Veteran Mac software developers Rogue Amoeba also dabble in the iPhone OS space – at least they have until now. The company’s CEO has joined the slowly growing ranks of iPhone OS developers who are spurning the platform unless Apple makes significant changes to the App Store application approval process.
Posting to the company’s official blog, Rogue Amoeba CEO Paul Kafasis describes the trouble his company has had getting a bug fix to Airfoil Speakers Touch posted to the App Store.
Airfoil Speakers Touch is designed to work with Rogue Amoeba’s Airfoil app for Mac OS X and Windows. It enables you to send audio streaming from your computer to your iPhone or iPod touch, enabling the portable device to “work just like a mobile AirPort Express receiver.”
Kafasis noted that Airfoil Speakers Touch 1.0.1 is finally available for download from the App store – a bug fix for the original release that’s taken three and a half months to work its way through the App Store’s approval system.
Kafasis explained that the initial two rejections occurred based on an apparent assumption from someone in the App Store review process pipeline that Airfoil Speakers Touch uses artwork copyrighted by Apple – specifically, graphics of Apple hardware and the source application icon.
In fact, the application does not infringe on Apple’s copyrights by containing such imagery. The software relies on publicly exposed functions built in to Mac OS X that identify the system and software in use – that artwork is something that’s on the Mac, not something built into the iPhone application. Airfoil Speakers Touch simply shows the user the icon, sent from the host computer, to help them identify the source.

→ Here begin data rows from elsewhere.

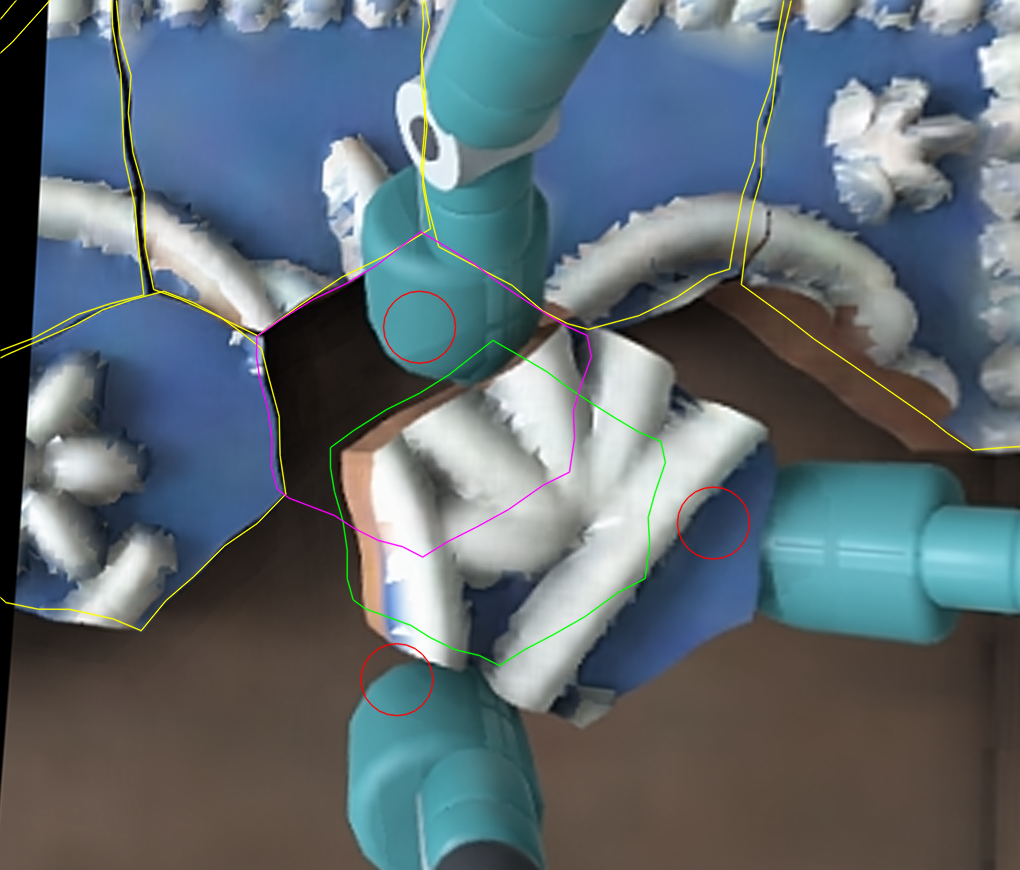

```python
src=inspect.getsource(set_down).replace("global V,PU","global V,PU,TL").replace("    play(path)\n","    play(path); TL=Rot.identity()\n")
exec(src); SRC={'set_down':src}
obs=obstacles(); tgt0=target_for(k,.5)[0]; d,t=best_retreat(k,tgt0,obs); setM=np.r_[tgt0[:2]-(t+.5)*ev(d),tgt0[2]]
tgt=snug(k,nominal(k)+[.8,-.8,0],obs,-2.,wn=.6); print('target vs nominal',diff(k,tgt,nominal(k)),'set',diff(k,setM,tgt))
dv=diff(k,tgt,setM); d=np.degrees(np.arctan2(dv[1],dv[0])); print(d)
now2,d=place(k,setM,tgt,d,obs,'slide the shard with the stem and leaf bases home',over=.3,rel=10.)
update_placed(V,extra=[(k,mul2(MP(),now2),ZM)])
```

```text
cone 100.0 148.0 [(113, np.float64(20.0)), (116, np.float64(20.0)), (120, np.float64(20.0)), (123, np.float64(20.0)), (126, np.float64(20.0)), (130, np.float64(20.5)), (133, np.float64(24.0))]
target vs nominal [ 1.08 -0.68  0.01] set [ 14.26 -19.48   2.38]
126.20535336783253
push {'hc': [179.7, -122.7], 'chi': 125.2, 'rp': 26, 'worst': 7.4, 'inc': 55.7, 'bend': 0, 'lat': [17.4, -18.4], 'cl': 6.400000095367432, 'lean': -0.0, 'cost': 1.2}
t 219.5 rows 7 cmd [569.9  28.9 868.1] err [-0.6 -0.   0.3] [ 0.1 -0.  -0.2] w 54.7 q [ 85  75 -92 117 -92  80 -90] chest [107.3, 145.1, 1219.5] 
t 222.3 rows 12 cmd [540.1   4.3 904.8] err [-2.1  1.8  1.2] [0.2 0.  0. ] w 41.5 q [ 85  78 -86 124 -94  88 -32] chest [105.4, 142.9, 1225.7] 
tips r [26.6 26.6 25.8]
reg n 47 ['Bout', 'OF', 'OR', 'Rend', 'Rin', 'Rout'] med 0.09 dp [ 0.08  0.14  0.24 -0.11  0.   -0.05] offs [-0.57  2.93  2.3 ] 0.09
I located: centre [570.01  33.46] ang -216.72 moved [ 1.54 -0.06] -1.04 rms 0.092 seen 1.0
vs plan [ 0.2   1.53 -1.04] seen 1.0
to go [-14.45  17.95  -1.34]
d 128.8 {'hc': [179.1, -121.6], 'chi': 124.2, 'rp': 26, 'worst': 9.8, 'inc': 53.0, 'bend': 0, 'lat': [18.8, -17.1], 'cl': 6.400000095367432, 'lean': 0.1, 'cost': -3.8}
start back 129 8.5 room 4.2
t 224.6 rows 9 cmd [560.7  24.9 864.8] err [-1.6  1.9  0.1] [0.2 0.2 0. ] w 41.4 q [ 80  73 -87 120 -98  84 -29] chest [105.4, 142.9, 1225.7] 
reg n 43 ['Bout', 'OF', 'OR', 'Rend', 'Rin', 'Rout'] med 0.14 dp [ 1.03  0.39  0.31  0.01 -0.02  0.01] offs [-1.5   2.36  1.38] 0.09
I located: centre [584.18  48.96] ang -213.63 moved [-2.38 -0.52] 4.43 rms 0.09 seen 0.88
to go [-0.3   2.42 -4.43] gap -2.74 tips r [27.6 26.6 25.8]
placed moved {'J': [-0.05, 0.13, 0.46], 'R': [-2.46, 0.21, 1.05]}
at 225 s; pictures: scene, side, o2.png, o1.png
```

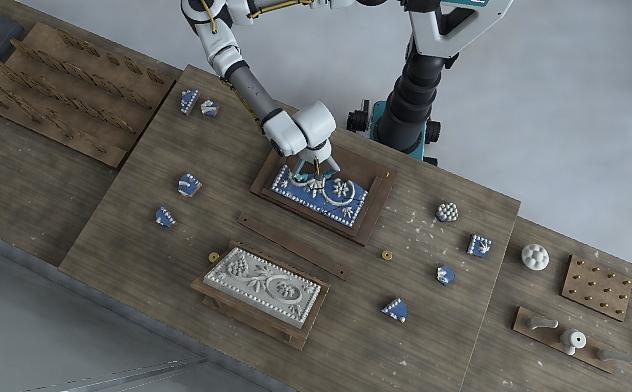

“It’s a nice little bit of polish, but it’s also functional – it lets the user verify what machine they’re receiving from, what source application, and what that source application is doing,” said Kafasis.
Kafasis noted that Apple had approved Airfoil Speakers Touch 1.0, which displays the exact same behavior. 1.0.1 was merely a bug fix that didn’t affect this visual display of information. What’s more, 1.0 remained available for download in the store throughout this lengthy approval process.
Ultimately, Rogue Amoeba acquiesced, making the requested change to the application. As a result, Airfoil Speakers Touch 1.0.1 is now available for download from the App Store, but it isn’t as pretty as it used to be.
“In the future, we hope that developers will be allowed to ship software without needing Apple’s approval at all, the same way we do on Mac OS X. We hope the App Store will get better, review times will be shorter, reviews will be more intelligent, and that we can all focus on making great software. Right now, however, the platform is a mess,” said Kafasis.
Kafasis added that Rogue Amoeba will not develop any new iPhone apps, and updates to existing apps will be rare.
“The iPhone platform had great promise, but that promise is not enough, so we’re focusing on the Mac,” Kafasis concluded.